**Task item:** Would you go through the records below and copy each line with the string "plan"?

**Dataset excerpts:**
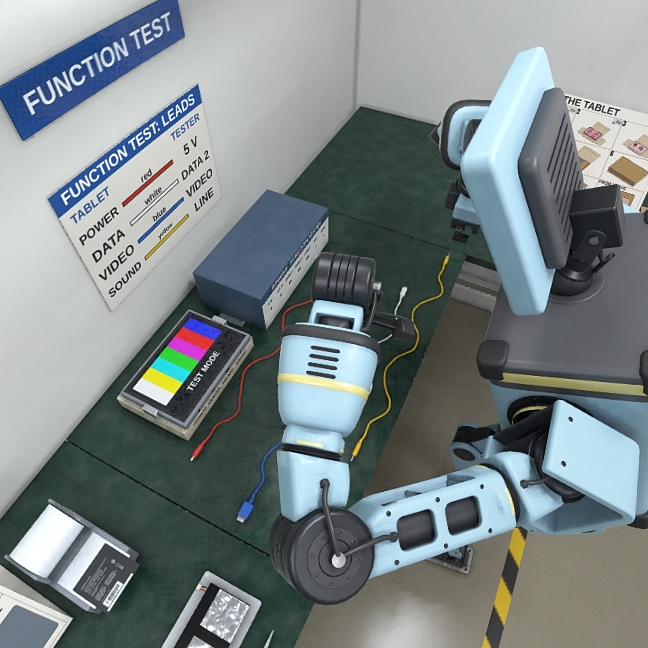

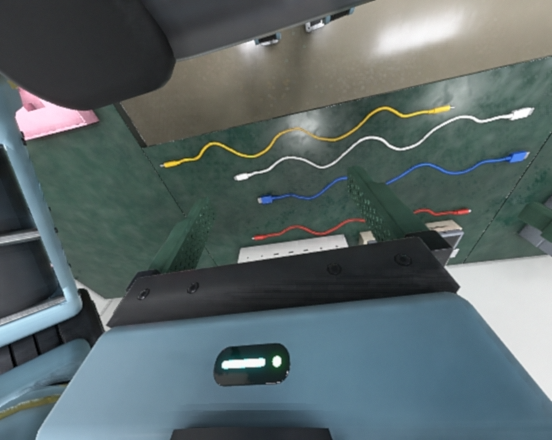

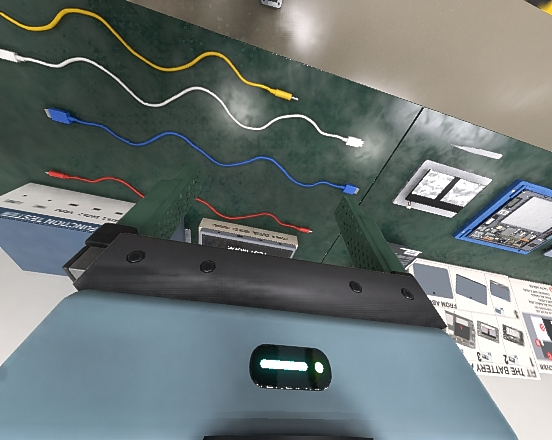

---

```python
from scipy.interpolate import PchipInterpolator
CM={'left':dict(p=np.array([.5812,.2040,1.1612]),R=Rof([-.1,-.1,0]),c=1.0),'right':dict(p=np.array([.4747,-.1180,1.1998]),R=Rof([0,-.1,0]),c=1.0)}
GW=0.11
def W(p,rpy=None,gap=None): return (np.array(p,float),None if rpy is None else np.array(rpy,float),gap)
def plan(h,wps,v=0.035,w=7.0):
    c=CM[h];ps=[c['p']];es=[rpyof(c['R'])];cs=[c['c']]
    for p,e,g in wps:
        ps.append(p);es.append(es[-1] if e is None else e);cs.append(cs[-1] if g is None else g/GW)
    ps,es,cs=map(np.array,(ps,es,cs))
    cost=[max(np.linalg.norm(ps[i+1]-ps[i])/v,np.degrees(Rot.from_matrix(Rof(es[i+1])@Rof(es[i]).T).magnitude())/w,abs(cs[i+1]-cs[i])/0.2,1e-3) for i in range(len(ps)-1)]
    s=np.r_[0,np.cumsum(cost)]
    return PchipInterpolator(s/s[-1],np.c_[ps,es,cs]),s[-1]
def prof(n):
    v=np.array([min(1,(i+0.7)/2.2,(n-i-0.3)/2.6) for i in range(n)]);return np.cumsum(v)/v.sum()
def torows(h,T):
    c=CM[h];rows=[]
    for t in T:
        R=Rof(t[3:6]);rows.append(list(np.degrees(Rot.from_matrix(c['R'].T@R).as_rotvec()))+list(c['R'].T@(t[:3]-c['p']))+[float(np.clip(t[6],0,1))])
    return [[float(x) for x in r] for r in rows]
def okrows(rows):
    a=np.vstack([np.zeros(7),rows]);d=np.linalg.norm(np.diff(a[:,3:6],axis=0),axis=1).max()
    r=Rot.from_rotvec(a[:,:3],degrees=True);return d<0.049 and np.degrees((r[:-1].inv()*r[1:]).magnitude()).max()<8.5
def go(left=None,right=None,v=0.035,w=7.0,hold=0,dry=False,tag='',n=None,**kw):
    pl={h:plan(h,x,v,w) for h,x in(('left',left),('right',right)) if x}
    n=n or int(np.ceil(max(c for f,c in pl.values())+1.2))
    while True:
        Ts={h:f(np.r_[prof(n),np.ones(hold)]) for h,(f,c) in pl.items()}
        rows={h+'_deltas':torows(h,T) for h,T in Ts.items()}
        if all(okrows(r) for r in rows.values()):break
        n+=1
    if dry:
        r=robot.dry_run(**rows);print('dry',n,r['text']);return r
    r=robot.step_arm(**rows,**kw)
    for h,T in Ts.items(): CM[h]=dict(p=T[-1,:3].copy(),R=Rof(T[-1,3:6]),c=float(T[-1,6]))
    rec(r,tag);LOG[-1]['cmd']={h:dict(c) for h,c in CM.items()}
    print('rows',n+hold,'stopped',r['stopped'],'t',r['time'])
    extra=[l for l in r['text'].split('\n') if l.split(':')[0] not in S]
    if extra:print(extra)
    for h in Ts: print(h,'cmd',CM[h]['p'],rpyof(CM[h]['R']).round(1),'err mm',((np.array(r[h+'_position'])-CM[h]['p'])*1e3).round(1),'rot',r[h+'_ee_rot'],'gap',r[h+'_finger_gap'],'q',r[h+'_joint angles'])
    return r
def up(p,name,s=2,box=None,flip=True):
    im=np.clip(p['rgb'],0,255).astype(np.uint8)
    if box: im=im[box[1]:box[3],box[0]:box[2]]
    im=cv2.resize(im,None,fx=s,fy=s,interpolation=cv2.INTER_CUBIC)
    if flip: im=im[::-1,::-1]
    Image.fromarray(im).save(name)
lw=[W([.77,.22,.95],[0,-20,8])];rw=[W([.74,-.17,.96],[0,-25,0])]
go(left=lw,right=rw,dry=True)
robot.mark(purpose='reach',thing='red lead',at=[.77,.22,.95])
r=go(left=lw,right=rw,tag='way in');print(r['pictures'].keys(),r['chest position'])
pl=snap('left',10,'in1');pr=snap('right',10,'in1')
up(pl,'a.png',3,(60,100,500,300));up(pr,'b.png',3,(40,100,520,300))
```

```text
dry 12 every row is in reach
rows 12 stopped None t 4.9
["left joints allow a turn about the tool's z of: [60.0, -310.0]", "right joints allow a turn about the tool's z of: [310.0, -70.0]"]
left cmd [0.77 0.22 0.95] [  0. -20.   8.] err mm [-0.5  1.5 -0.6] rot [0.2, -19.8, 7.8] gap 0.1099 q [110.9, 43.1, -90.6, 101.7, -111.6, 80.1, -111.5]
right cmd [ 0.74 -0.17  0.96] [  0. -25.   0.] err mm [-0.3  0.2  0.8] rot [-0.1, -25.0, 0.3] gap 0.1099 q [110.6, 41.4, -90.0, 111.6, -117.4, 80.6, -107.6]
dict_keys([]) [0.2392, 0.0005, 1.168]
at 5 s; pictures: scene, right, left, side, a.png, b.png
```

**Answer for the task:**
def plan(h,wps,v=0.035,w=7.0):
    pl={h:plan(h,x,v,w) for h,x in(('left',left),('right',right)) if x}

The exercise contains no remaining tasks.